This proposal introduces a guard/catch statement to Swift. This statement is congruent to the existing guard/else statement while adding error catching support.

This proposal was first discussed on the Swift Evolution list in the [Pitch] Guard/Catch thread.

Motivation

Swift's native error handling mechanisms are powerful and convenient when the user works in a throwing context, such as functions and closures that can throw. Outside a throwing context, the user's only recourse is to use Swift's do/catch syntax to catch, pattern match, and handle thrown errors.

The following example demonstrates the do-catch structure, demonstrating a critical gotcha with this syntax. Users must bind new symbols within the do-clause, causing code to nest one level deeper:

func nonThrowingFunction() {
    do {
        let value = try throwingFunction()
        // use `value`
    } 
    catch {
        // handle `error`
    }
    // `value` can not be used here, because the scope in which `value` is created has been left
    // any work that requires `value` must be done inside the `do` block
}

To avoid deeper nesting, users can apply the try! and try? operators, which either trap or discard the error. Neither option offers direct error handling. The user must sacrifice error information for succinct syntax.

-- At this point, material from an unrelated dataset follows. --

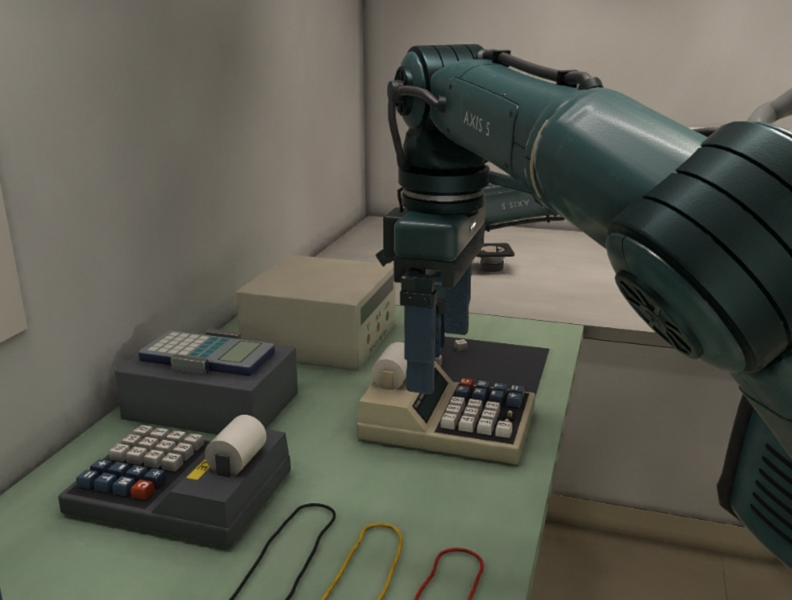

Fortunately, Swift offers an existing language construct to guarantee succesful conditions while handling the case where these fail. Introducing guard/catch will allow you to retrieve a value from a throwing call and handle any failure without discarding error information and or disrupting the happy path of a function.

Design

The guard/catch statement is similar to the guard/else grammar. It substitutes a catch clause for else, which behaves like a standard catch clause, but as with guard/else, the catch clause must exit the scope after handling the error.

In A Non-Throwing Function

In a non-throwing context, thrown errors are implicitly bound to error within the catch clause:

func nonThrowingFunction() {
    guard let value = try throwingFunction() 
        catch { 
            // handle `error` here, then leave scope
            print(error) // for example
            return 
        }
    // use `value` here
}

The catch clause can't rethrow this error because nonThrowingFunction() is not a throwing context. A similar theme occurs in non-throwing dispatch clauses.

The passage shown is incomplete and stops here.